Altmaier sagte, es sei nicht an ihm gescheitert, dass es keine Sanktionen gebe. Er ging davon aus, dass die Liste auch eine Debatte in den betroffenen Ländern selbst über ihre Steuerpraktiken auslösen werde. Sie sei auch eine "lebende Liste", die weiterentwickelt werde, betonte der Minister. Weitere Staaten und Gebiete könnten hinzukommen oder von ihr herunter genommen werden.

Die Grünen im Europaparlament kritisierten eine "weichgespülte Liste". Die wichtigsten Steueroasen tauchten nicht auf, erklärte Finanzexperte Sven Giegold. Auch die Entwicklungsorganisation Oxfam kritisierte, dass auf der Schwarzen Liste "vor allem kleine Länder" gelandet seien, "während die berüchtigsten Steueroasen davon gekommen" seien.

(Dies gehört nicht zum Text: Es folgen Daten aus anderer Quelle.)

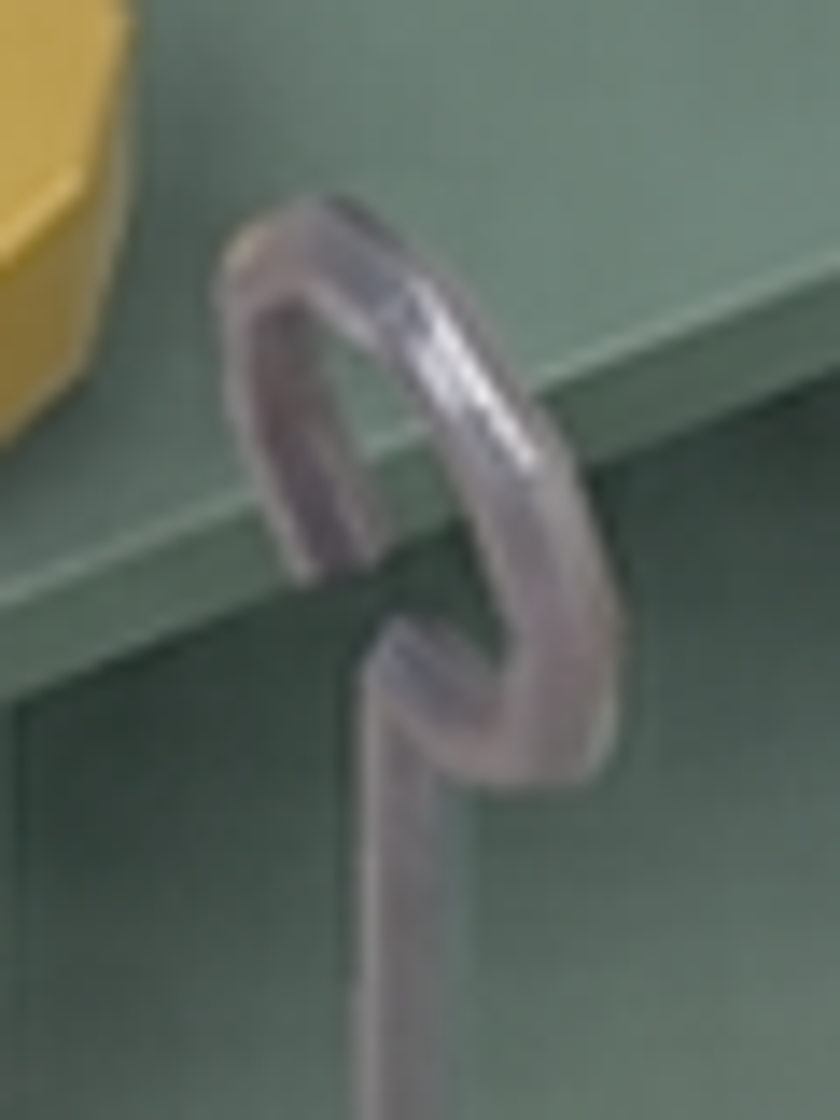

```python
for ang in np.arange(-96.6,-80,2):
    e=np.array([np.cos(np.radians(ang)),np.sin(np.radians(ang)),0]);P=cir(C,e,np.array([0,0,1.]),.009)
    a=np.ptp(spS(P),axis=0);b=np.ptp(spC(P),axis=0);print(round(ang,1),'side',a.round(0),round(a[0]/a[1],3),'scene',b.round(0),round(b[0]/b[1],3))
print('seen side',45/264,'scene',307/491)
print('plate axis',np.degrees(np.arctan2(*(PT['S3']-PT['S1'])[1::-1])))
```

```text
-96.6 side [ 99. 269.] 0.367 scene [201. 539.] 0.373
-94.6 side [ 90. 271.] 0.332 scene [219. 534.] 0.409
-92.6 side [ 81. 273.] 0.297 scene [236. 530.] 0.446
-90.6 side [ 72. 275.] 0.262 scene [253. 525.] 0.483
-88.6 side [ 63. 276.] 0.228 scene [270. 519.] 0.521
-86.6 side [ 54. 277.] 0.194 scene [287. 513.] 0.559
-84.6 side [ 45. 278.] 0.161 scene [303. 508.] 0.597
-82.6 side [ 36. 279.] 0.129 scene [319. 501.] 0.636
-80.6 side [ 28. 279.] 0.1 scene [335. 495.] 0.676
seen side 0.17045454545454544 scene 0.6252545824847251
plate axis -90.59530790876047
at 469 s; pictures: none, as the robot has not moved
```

Tatsächlich hatte die EU im Januar zunächst die Steuergesetzgebung in 92 Ländern und Gebieten als problematisch eingestuft. Rund 60 von ihnen wurden schriftlich aufgefordert, Reformen oder Klarstellungen in der Steuergesetzgebung vorzunehmen, um nicht auf der Liste zu landen. 

Viele Regierungen taten dies. Weitere 47 Länder befinden sich nun auf einer sogenannten grauen Liste, darunter die Schweiz, Liechentstein, Serbien, die Türkei oder die britische Kanalinsel Jersey. Sie haben zugesichert, ihre Steuerpraxis zu ändern und stehen nun unter Beobachtung. Moscovici forderte, die betroffenen Länder müssten die EU-Forderungen "so schnell wie möglich" umsetzen, um nicht auf der Schwarzen Liste zu landen.

EU-Staaten werden auch in Zukunft nicht auf der Liste auftauchen, sie gilt nur für Länder außerhalb der Union. Oxfam hatte am Montag gefordert, auch Irland, Luxemburg, die Niederlande und Malta auf die Liste zu setzen. Die Organisation nutzte nach eigenen Angaben für die Einstufung dieselben Kriterien, welche die EU auch für ihre Schwarze Liste für Nicht-Mitgliedstaaten verwendet.